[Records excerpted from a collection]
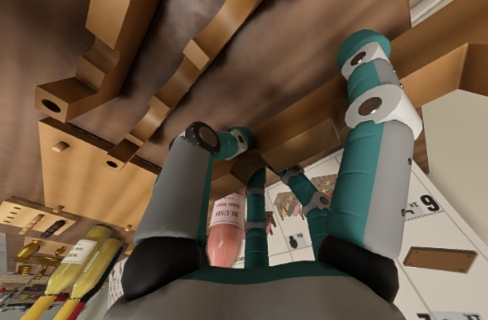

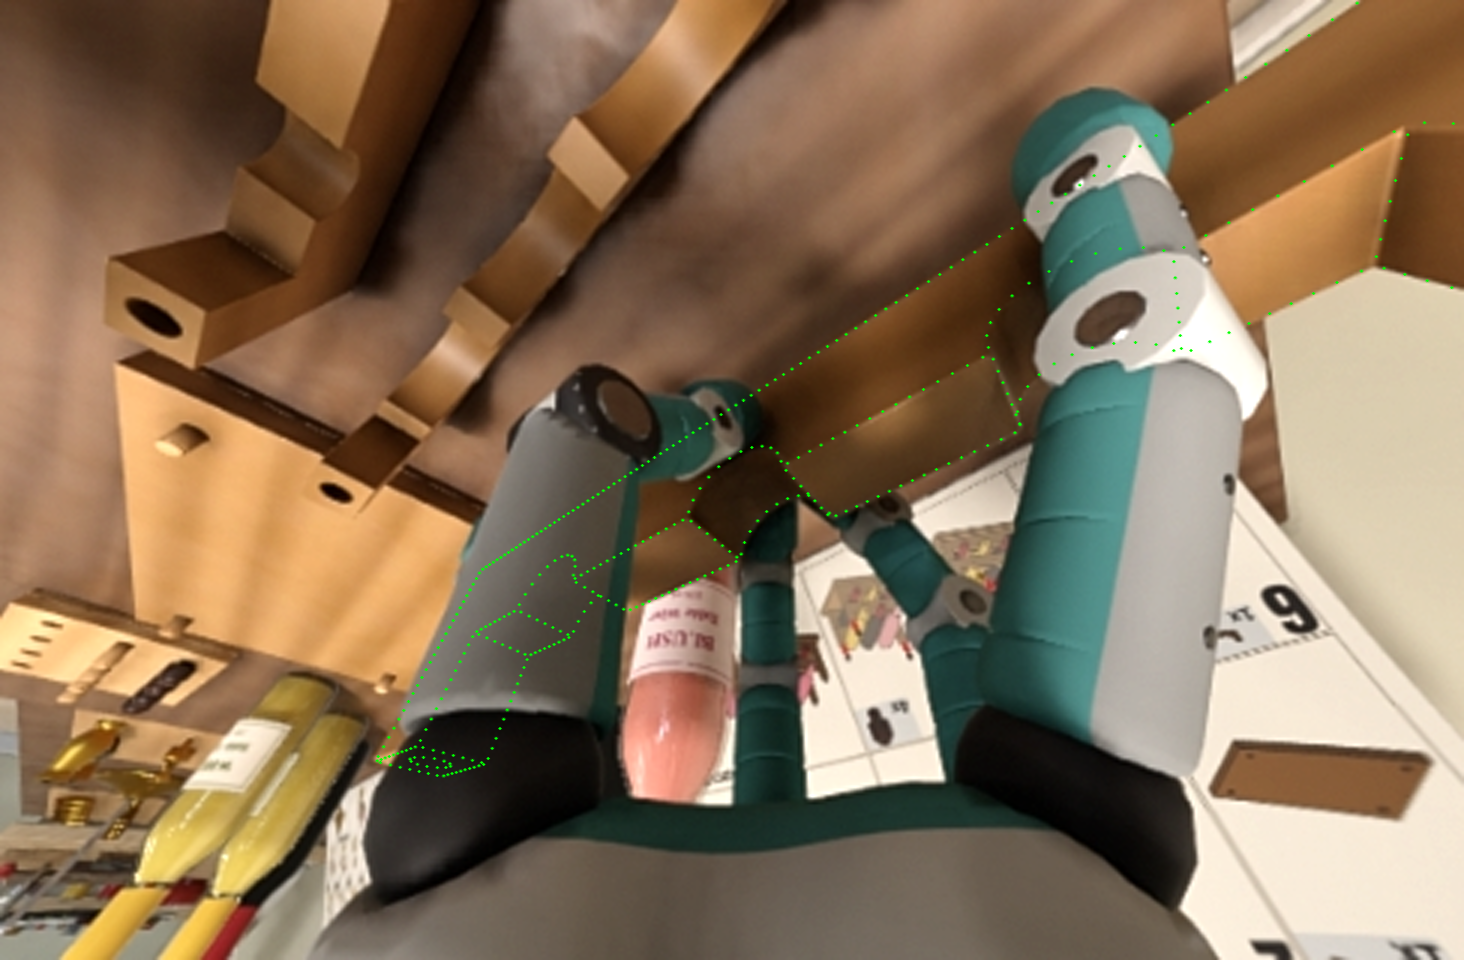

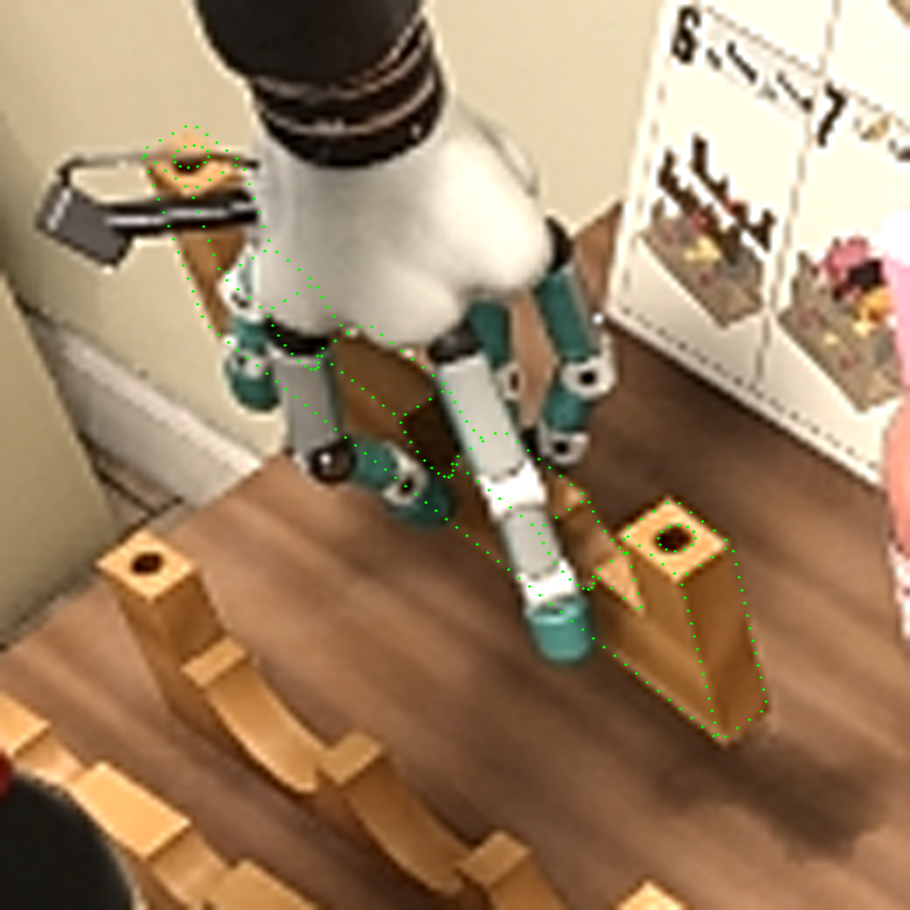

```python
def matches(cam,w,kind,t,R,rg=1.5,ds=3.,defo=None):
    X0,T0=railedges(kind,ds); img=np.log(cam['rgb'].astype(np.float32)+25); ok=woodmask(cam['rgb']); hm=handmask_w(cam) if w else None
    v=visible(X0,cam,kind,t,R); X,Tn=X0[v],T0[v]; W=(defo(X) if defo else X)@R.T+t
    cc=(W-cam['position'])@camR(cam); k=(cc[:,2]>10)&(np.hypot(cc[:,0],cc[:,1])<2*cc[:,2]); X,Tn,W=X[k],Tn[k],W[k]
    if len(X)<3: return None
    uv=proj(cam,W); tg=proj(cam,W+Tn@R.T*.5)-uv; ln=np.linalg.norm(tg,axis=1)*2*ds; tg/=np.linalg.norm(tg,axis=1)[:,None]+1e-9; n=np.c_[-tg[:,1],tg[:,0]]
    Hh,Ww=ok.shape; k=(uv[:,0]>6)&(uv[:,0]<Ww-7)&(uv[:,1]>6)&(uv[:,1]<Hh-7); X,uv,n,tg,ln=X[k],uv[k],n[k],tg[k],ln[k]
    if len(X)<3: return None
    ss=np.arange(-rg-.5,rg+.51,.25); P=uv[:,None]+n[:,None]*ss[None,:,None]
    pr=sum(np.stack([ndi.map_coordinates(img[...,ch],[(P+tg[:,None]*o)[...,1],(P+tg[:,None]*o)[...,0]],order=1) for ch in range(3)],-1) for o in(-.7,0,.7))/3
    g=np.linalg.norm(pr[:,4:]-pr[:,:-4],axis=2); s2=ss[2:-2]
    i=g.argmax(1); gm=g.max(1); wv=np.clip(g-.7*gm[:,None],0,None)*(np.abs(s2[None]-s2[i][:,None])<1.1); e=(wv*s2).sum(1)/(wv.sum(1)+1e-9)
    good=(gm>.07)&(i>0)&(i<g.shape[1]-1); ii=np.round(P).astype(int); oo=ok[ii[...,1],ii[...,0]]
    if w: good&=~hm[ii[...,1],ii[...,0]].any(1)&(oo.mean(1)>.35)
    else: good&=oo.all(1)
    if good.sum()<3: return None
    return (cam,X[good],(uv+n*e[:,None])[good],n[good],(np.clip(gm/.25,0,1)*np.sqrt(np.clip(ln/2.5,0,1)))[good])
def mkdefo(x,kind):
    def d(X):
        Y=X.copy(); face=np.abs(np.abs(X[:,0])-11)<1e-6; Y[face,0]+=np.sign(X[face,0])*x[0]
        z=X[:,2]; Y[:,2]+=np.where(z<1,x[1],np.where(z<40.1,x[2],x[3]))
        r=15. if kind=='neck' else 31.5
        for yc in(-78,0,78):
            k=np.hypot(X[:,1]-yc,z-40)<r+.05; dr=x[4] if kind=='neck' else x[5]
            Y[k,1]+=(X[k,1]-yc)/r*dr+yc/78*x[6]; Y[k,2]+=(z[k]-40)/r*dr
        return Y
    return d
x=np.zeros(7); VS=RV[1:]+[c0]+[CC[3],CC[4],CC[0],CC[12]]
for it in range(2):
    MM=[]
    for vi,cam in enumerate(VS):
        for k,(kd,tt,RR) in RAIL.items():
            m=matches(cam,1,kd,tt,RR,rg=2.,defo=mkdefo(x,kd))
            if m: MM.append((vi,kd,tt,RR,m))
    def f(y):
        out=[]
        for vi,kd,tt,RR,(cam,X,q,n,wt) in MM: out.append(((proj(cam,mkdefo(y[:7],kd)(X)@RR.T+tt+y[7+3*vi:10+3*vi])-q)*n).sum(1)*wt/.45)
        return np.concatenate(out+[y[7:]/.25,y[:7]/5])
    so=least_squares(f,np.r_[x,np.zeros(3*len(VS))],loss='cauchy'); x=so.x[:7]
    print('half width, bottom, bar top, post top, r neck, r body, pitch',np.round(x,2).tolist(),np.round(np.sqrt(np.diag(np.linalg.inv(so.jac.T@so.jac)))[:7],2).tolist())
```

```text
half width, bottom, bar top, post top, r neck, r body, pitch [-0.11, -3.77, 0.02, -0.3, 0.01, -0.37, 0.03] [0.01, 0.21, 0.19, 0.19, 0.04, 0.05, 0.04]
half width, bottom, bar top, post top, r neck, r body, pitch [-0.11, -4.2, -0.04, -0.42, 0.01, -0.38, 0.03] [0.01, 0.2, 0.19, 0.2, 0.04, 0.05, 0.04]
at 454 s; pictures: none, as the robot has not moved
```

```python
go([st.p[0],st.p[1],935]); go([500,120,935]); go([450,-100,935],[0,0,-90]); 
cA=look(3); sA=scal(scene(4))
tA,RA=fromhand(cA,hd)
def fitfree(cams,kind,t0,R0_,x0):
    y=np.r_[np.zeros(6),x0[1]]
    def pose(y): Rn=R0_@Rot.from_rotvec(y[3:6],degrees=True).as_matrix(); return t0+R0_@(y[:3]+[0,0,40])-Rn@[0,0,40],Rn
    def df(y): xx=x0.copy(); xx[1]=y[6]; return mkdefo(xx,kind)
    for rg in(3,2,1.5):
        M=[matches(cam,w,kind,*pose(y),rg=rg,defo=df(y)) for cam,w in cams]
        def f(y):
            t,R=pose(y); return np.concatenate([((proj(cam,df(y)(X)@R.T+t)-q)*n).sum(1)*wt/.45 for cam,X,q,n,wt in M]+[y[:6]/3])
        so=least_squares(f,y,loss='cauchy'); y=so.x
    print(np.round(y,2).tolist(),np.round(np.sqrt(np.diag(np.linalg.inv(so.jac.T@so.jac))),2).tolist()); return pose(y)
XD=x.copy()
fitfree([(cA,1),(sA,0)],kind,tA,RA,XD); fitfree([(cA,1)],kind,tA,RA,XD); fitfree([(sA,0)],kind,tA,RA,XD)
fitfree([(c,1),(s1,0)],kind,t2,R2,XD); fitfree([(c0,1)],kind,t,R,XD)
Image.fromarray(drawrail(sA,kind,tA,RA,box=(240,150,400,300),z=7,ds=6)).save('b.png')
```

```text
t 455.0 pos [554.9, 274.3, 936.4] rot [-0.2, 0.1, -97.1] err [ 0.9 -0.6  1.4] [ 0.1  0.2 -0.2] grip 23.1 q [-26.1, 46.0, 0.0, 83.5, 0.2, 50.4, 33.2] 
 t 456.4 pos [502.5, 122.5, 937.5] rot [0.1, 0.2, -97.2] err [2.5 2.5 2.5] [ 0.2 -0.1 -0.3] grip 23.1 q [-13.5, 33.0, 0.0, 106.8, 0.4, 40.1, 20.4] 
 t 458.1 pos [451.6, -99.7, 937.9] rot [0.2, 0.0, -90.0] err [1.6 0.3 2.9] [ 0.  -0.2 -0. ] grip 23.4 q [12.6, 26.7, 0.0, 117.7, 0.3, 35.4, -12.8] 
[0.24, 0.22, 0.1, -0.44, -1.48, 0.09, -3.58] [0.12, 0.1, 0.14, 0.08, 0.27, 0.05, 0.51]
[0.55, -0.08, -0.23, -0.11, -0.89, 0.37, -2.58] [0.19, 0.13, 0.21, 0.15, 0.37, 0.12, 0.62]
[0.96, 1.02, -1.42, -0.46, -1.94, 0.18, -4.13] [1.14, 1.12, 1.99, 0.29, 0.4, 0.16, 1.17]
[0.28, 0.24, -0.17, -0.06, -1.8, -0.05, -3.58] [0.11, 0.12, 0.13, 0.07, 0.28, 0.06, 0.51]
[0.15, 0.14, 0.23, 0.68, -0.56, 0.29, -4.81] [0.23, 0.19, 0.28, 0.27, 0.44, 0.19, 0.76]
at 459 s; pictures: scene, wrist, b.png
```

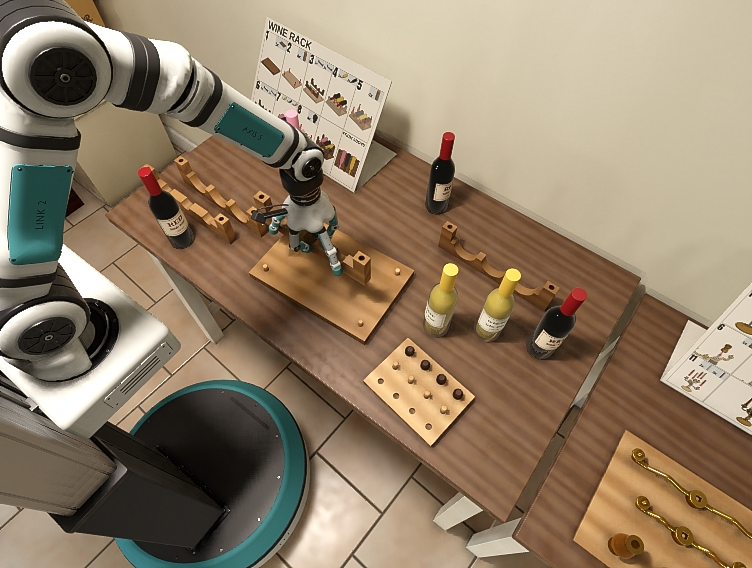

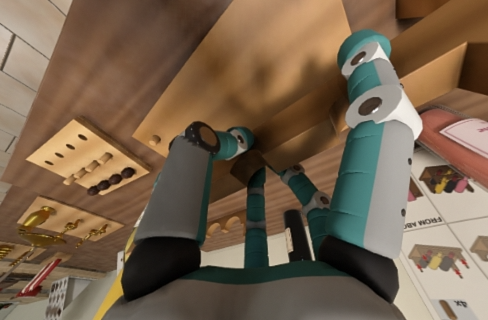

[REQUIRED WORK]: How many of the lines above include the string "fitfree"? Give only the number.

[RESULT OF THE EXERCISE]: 3